We are Not All the Same! Who Really are My Family Owners?

By Rodrigo Basco, Ph.D., Professor at the American University of Sharjah, United Arab Emirates
2025-2026 FOBI Scholar in Residence

Some business families split their empires or lose everything when differences among owners generate conflicts. Others use the owners’ differences toward growth and staying united.

The prominent cases of businesses splitting up are the Ambani brothers in India, who split one of the biggest conglomerates after their father’s death, and Germany’s Oetker Group, which divided its global empire in 2021 over family disagreements. However, not all owner differences end in separation; in some cases, they become a source of unity. For instance, the Hermès family was able to neutralize a hostile takeover by Moët Hennessy Louis Vuitton (LVMH) by setting up a private holding company, which owns 50.2 percent of Hermès shares, unifying the family voice and vote to secure control. 

Why then are some families able to turn ownership into unity, while others get into conflict?

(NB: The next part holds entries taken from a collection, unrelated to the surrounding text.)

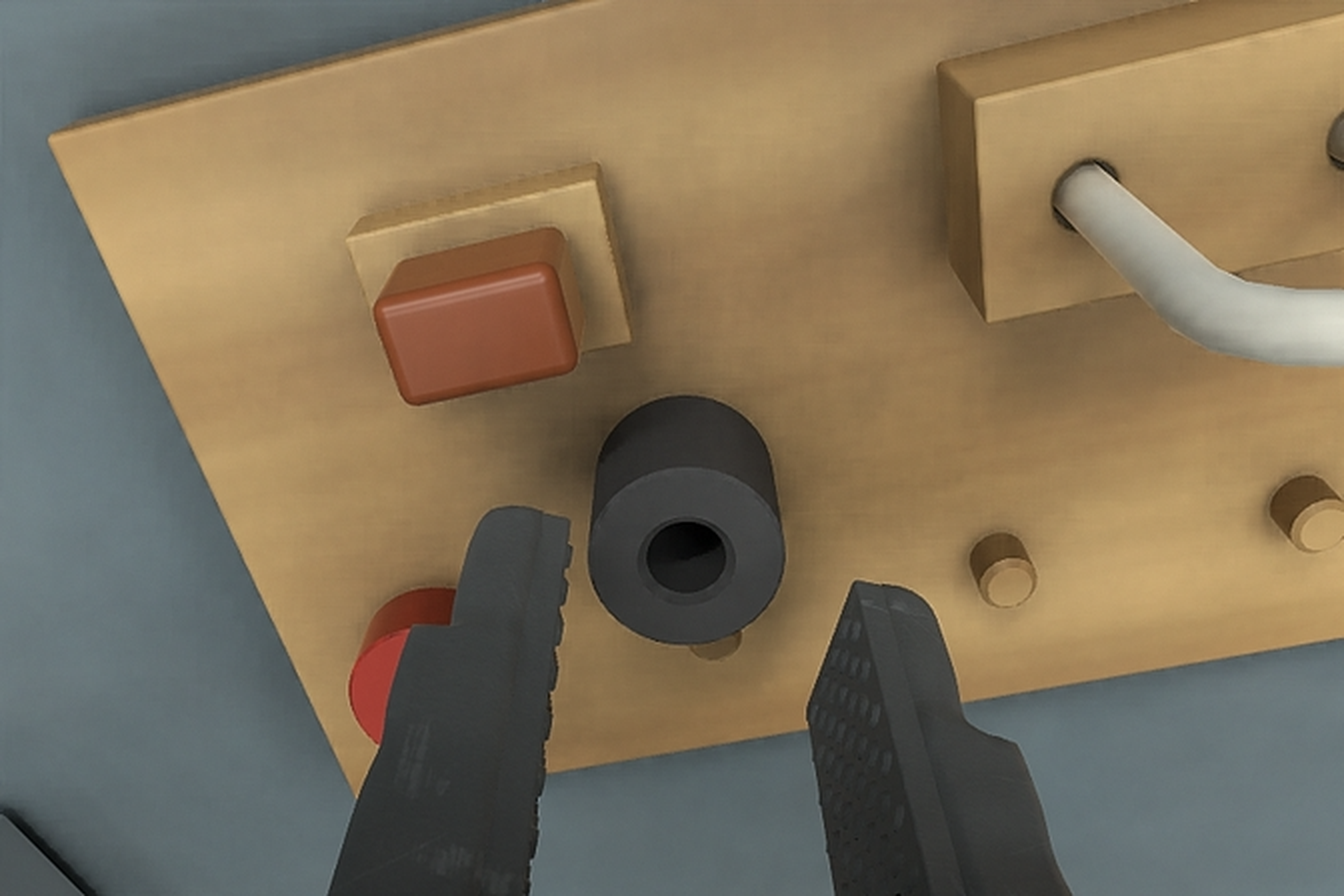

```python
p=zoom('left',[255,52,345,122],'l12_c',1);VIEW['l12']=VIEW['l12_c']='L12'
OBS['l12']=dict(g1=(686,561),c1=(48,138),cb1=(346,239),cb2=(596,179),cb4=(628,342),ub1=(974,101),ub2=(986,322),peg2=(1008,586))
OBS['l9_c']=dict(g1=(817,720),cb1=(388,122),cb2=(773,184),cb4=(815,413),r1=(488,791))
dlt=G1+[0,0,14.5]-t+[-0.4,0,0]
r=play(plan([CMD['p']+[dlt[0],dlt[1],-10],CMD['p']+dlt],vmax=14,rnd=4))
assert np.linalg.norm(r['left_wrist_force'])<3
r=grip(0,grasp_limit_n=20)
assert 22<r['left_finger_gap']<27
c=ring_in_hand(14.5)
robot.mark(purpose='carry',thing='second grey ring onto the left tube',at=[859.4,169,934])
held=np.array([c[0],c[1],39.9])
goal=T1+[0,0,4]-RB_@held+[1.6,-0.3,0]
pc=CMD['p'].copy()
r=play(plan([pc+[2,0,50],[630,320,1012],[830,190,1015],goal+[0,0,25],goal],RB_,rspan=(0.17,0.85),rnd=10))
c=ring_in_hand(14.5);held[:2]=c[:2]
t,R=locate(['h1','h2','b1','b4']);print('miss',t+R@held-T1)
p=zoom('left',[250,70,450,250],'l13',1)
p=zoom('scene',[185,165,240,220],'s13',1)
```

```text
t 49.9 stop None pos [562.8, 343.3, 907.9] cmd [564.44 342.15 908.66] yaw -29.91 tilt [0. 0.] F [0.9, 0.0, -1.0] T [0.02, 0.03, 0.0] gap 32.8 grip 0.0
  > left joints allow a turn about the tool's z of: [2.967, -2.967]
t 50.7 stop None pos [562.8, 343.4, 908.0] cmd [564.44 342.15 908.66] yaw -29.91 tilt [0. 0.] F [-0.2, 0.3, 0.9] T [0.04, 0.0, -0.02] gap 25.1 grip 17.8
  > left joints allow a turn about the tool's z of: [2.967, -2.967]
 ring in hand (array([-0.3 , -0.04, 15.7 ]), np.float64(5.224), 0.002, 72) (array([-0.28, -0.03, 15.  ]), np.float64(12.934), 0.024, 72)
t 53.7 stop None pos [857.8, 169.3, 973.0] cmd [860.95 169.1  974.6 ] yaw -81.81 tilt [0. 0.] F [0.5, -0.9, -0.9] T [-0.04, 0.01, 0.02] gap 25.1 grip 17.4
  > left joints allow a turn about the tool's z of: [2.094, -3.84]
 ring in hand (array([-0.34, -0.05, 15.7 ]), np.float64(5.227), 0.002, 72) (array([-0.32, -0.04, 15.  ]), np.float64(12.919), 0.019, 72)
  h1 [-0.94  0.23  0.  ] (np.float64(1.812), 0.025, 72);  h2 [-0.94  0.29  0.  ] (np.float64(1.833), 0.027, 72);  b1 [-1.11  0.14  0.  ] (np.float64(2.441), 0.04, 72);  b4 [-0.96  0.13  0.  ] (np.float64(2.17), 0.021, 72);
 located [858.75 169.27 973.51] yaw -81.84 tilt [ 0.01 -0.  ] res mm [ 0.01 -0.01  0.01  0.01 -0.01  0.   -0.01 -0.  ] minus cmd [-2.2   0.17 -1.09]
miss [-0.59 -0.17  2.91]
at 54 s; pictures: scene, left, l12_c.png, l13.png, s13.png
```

Let us begin by breaking the myth that family members — because they share history, values, and bonds — always think alike as owners. The belief is culturally rooted in the idea that family members love and care for each other, and have mutual respect, and hence, stay united for their business. This assumption emanates from a belief that family is a place of protection, care, and unconditional support. However, reality is often different. Each family member has specific roles, needs, goals, and expectations that naturally change over time and across contexts. This heterogeneity among family members is precisely what makes the management of family businesses unique.

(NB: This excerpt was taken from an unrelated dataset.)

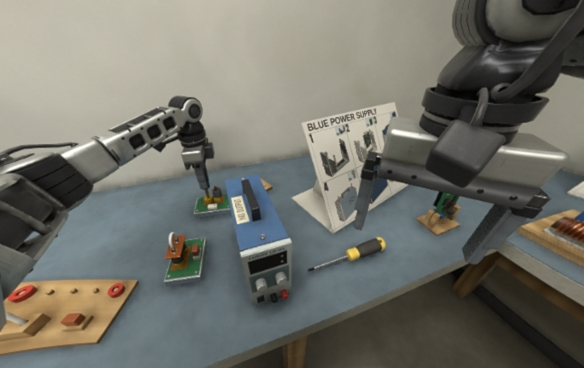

Consequently, the relationships between family members and ownership do not align naturally. Each person develops a unique psychological relationship with their share. The ownership of the family firm is not just about financial value but also carries meaning related to belonging and identity, power and position, and social recognition, among others. When family members assume their roles as shareholders, debating strategies, dividends, reinvestments, and philanthropy, they are not only negotiating financial matters but also important intangibles such as recognition, influence, legitimacy, and fairness.

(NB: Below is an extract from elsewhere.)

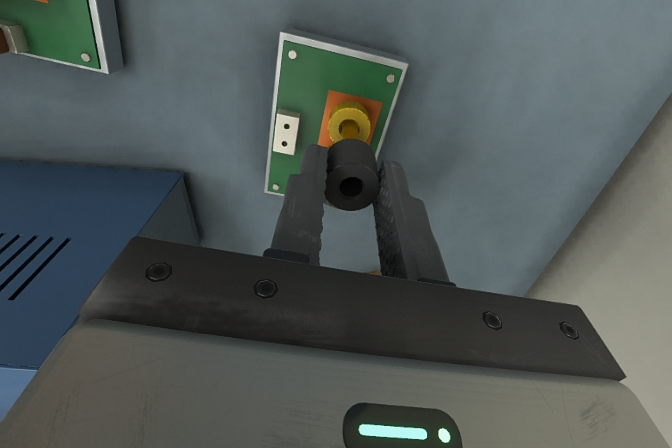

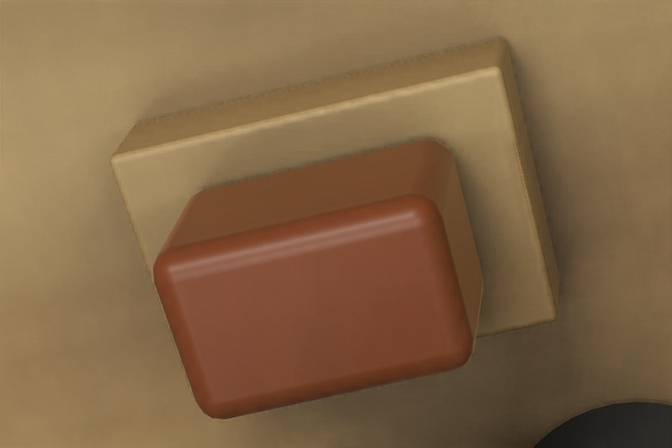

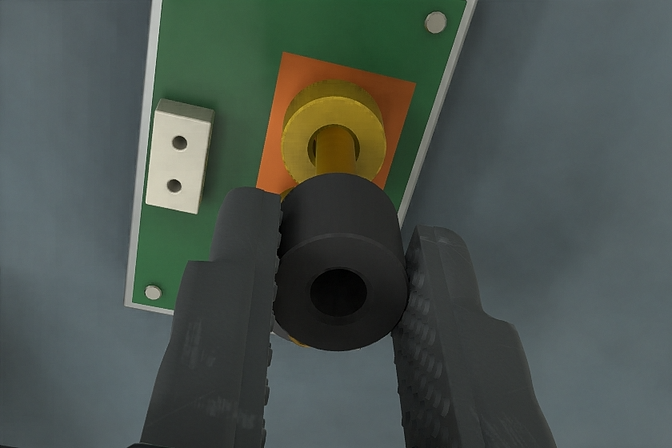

If business families recognize that family members relate differently to ownership, they can design ownership strategies that respect individual interests while cultivating unity, by serving collective needs. However, awareness alone is not enough; turning diversity into actionable agreements and constructive conversations remains a major challenge.

To make sense of the different ways in which family members relate to ownership, I have developed a classification that groups family owners in terms of their intentions and motivations for ownership (Basco, 2025).[1]

The motivational state explains how family owners pursue ownership goals. Some family owners prioritize investment, expansion, and wealth accumulation, whereas others prefer stability, conservative strategies, and risk avoidance. In this sense, owners relate to ownership on a spectrum between two extremes: wealth harvesting and wealth creation.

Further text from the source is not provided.